Throughout the story, Hurst makes references to the color red which not only symbolizes death but also foreshadows Doodle’s Death. The first encounter with this tragic color can be found in the second paragraph when Hurst describes Doodle after being born as a “tiny body which was red.” Hurst uses this symbolism to warn the reader of doodle’s upcoming death. Later, Hurst uses the Scarlet Ibis, a red bird, which dies at the feet of the bleeding tree. The last occasion in the story that Hurst uses the color red to symbolize death is at the end when Doodle dies. “He had been bleeding from the mouth, and his neck and the front of his shirt were stained a brilliant red,” (page 6).
Hurst uses this last symbolic phrase to describe Doodles death but instead of illustrating the color red as terrible he described it as brilliant. He does this to relate the Scarlet Ibis’ graceful, beautiful death to Doodle’s Death. Nature is a recurring motif throughout this story. The beauty of the natural world enhances Doodle and the narrator's lives. There are recurring descriptions of places such as the Old Woman Swamp, Horsehead Landing, and the family house itself, before and after the events of the story. Doodle is enthralled by the beauty of the wildflowers in the swamp the very first time he visits. This recurring nature motif connects Doodle to the ibis and to the natural world itself, and accentuates the beauty of his life, though it is very different from the lives of most children his age. The color red is a powerful motif throughout this text. The title itself is "The Scarlet Ibis," and scarlet is a shade of red. The ibis perches in the bleeding tree, which reminds readers of the color red as well. When Doodle dies, his blood stains his skin and his shirt red. Aside from these obvious references, the narrator also describes Doodle's body as red when he is a baby: "a tiny body which was red and shriveled" (Part I). In this story, the color red symbolizes death—however, it also symbolizes beauty, through the beautiful ibis, its tree, and nature. This may seem paradoxical, but it is a fitting representation of the jumble of contradictions that comprise Doodle's life.

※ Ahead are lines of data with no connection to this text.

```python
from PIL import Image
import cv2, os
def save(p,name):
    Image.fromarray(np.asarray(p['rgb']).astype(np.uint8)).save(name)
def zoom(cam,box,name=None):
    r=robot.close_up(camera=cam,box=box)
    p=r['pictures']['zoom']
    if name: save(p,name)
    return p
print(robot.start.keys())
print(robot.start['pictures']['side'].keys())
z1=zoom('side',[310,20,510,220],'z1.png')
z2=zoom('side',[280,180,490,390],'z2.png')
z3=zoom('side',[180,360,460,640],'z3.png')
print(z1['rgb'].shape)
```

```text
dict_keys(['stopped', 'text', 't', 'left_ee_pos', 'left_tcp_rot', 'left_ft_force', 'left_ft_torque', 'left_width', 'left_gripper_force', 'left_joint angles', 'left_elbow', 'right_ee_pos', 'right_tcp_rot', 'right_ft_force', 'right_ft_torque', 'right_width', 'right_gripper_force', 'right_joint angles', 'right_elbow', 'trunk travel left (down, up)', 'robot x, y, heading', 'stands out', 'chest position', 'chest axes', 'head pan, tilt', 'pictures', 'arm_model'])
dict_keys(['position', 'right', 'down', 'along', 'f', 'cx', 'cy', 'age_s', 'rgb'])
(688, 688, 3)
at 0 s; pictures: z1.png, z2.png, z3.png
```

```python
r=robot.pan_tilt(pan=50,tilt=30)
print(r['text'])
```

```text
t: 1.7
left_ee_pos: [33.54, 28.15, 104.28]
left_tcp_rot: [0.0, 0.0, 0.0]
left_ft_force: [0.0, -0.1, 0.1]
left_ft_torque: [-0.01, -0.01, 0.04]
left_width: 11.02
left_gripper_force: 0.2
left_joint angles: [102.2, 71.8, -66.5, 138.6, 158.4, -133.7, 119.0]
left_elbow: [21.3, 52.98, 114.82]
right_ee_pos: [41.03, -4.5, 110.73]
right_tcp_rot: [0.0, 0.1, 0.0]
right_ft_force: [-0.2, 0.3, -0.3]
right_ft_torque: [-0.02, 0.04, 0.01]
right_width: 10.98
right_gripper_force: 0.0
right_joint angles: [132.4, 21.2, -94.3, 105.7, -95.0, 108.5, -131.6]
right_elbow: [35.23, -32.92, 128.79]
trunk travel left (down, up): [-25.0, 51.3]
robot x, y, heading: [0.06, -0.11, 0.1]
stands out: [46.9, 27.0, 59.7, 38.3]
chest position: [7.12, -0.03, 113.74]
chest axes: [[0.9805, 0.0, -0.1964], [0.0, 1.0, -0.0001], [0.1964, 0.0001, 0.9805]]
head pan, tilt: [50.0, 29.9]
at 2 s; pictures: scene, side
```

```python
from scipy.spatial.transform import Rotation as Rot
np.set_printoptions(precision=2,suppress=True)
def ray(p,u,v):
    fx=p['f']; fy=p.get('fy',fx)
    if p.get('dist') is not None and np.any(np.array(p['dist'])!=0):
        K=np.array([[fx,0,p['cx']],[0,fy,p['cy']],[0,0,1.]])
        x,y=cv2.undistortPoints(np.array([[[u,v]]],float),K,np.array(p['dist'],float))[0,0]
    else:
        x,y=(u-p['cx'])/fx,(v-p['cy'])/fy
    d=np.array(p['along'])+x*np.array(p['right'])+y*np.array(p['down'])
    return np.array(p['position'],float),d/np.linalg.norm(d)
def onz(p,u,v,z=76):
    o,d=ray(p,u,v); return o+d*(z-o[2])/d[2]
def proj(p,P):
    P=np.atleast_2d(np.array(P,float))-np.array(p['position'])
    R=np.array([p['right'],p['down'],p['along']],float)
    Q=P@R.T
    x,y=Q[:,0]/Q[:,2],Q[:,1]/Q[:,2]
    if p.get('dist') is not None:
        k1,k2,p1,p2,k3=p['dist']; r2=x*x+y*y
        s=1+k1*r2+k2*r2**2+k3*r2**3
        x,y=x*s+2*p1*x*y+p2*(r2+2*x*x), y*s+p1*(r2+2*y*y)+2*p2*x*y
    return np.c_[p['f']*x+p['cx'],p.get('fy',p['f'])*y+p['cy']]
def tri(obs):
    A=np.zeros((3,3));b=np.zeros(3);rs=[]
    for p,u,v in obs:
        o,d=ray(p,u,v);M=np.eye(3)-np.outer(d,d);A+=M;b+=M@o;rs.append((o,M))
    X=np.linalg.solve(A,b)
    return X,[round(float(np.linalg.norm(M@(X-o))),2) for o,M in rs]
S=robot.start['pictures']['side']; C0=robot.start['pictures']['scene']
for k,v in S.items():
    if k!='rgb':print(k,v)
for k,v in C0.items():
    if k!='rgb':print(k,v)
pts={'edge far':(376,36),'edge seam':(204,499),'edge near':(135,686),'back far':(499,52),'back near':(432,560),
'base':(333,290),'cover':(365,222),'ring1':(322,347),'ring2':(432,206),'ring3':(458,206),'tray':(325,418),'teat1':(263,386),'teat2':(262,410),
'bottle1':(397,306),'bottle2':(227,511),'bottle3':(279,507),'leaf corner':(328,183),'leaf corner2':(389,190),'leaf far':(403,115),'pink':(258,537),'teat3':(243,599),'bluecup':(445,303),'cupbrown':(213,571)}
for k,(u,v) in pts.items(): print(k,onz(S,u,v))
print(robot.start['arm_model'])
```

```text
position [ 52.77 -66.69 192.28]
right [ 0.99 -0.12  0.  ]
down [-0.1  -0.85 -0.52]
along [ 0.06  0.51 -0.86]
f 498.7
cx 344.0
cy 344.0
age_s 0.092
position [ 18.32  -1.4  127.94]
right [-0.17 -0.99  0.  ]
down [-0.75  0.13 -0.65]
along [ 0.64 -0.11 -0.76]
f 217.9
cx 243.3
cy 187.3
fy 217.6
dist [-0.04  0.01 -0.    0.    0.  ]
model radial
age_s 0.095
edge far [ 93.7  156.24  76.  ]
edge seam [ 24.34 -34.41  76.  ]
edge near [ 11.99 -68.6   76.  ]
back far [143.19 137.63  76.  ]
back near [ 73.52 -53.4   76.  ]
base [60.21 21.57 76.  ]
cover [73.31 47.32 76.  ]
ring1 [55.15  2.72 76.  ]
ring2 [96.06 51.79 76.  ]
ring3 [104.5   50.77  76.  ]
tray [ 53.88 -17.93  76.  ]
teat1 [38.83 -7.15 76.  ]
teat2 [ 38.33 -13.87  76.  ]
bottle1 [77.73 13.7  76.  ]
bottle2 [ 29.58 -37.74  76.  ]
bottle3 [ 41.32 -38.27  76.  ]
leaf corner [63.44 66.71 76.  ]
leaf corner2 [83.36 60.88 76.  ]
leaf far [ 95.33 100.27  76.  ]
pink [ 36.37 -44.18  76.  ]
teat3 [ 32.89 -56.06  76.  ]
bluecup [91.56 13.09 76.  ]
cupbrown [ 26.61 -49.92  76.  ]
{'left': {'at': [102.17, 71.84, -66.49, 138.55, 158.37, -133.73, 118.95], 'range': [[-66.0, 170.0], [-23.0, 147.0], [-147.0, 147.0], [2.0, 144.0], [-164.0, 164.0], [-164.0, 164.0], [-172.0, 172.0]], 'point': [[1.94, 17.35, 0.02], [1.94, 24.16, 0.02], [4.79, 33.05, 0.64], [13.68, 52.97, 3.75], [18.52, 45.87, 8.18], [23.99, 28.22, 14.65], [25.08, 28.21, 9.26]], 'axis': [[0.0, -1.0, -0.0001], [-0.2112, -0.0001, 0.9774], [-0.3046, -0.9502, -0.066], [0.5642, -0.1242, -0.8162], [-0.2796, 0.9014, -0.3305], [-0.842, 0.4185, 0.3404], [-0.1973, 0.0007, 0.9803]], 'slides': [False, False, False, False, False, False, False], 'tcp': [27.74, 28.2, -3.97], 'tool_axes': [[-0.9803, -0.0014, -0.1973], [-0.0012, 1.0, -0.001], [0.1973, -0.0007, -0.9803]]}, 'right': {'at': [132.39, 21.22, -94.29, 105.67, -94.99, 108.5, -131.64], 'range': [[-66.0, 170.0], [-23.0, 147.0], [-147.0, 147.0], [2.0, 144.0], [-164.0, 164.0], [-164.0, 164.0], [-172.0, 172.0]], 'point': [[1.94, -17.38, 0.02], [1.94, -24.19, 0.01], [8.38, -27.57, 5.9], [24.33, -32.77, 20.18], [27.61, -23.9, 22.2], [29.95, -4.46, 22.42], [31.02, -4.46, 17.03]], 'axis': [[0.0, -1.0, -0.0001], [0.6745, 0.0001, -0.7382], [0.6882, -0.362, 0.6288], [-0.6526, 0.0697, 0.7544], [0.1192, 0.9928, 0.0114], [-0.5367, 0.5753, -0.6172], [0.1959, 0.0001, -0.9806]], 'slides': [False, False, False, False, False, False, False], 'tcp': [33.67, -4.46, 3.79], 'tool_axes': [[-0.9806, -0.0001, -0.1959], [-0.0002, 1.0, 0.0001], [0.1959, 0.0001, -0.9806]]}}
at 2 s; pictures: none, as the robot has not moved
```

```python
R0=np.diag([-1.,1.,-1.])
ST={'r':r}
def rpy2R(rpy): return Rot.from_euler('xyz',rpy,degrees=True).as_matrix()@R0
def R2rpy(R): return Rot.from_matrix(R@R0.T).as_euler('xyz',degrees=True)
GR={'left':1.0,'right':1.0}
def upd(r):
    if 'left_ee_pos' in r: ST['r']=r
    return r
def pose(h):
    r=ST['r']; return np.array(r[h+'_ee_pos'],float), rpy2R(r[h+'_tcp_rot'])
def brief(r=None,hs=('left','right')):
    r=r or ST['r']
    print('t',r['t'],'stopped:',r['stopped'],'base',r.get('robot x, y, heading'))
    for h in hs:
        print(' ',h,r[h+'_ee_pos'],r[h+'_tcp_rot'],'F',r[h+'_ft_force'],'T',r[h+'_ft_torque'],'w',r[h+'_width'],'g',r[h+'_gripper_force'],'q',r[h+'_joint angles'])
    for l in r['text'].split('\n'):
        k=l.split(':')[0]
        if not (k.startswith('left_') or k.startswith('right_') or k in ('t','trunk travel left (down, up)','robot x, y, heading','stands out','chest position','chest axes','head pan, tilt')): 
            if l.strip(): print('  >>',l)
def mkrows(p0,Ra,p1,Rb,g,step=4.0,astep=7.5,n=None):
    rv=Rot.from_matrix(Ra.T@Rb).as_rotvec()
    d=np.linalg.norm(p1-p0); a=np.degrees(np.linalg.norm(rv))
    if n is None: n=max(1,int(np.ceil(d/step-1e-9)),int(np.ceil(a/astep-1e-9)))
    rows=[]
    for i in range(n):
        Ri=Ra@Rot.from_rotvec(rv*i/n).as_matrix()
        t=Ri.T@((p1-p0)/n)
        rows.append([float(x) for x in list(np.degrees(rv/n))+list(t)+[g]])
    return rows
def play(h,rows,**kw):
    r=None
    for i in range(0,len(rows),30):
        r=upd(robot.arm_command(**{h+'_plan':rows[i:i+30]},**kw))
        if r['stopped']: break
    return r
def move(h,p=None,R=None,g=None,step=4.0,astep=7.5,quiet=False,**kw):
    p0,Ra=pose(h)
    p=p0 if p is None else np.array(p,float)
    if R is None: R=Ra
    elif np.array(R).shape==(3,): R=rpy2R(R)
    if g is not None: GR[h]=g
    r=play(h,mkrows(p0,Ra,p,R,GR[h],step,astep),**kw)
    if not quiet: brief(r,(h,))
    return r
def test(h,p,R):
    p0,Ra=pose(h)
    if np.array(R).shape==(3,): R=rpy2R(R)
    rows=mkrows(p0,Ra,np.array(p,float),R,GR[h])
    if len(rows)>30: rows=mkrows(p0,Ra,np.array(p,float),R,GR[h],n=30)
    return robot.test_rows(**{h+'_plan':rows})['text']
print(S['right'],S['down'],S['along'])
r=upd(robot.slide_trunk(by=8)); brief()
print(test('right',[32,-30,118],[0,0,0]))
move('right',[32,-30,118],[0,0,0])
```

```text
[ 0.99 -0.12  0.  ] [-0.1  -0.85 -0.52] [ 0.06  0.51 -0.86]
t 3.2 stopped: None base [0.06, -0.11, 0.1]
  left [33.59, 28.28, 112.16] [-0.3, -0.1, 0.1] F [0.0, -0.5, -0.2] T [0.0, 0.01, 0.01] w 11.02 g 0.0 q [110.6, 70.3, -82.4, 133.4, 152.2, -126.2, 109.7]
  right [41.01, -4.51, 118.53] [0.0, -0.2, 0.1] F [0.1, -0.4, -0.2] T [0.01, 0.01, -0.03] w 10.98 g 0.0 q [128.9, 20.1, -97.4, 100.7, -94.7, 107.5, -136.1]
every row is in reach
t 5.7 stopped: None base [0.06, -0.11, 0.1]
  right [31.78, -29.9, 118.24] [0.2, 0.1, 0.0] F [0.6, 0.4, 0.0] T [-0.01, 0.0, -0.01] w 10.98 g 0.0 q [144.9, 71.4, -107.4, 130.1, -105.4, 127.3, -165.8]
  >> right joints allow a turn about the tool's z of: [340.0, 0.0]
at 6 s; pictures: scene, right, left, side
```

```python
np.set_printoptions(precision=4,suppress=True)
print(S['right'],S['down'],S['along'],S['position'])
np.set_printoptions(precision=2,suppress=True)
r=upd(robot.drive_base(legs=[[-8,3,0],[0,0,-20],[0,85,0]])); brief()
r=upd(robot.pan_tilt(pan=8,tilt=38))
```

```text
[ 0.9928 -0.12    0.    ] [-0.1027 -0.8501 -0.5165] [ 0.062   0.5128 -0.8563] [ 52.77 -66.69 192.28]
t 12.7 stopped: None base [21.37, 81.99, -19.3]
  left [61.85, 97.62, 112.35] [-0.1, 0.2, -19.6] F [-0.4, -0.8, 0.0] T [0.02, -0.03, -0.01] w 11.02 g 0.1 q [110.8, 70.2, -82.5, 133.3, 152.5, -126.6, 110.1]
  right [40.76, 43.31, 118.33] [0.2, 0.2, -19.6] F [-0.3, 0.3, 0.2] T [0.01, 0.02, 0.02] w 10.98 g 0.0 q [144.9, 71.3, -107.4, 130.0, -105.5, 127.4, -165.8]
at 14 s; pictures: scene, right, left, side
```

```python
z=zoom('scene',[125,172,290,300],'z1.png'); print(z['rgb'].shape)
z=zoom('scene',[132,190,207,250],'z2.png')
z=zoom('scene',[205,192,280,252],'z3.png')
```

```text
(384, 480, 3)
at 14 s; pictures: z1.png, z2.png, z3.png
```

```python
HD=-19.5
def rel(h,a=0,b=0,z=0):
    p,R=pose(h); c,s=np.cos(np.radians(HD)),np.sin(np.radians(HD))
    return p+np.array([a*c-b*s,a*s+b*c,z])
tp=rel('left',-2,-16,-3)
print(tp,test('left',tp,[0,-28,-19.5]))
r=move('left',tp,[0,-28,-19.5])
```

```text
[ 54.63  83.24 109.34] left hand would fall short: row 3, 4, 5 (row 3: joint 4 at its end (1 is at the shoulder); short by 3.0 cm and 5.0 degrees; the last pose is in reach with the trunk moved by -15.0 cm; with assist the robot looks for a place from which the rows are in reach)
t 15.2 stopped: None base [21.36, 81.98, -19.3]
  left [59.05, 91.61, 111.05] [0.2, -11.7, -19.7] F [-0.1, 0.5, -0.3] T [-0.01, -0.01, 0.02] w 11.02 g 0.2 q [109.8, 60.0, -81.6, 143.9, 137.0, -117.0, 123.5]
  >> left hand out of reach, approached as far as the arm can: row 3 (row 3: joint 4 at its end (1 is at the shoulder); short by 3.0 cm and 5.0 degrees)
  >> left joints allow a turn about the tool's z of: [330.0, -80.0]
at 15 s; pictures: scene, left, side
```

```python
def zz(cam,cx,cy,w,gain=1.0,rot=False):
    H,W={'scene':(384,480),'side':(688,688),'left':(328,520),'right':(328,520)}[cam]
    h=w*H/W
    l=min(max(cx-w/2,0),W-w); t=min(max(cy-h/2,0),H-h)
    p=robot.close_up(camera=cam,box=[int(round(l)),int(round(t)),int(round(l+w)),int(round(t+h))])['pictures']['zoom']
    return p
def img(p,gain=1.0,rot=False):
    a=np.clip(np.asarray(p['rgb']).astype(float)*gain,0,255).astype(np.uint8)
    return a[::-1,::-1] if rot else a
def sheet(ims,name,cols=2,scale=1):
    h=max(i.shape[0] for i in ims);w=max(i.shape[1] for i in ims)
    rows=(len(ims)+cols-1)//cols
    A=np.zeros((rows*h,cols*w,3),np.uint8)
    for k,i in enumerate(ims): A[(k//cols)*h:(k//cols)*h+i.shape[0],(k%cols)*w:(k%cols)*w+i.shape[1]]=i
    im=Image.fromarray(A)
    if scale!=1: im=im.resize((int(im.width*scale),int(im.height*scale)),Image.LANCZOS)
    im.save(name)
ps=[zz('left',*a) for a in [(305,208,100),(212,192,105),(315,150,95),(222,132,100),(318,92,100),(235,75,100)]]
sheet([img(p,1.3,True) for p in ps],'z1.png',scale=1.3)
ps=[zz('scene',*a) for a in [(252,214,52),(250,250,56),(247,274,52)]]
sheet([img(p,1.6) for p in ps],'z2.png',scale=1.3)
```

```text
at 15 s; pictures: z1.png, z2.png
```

There is a reason why Doodle is so reluctant to reach out and touch the casket that was built for him as a baby when his brother brings him into the barn and tries to force him to. The casket is a symbol for the death that Doodle evaded, and he fears that if he physically connects with it he is inviting death back into his life. The casket represents what was supposed to happen to Doodle, but which, by some strange trick of fate, did not.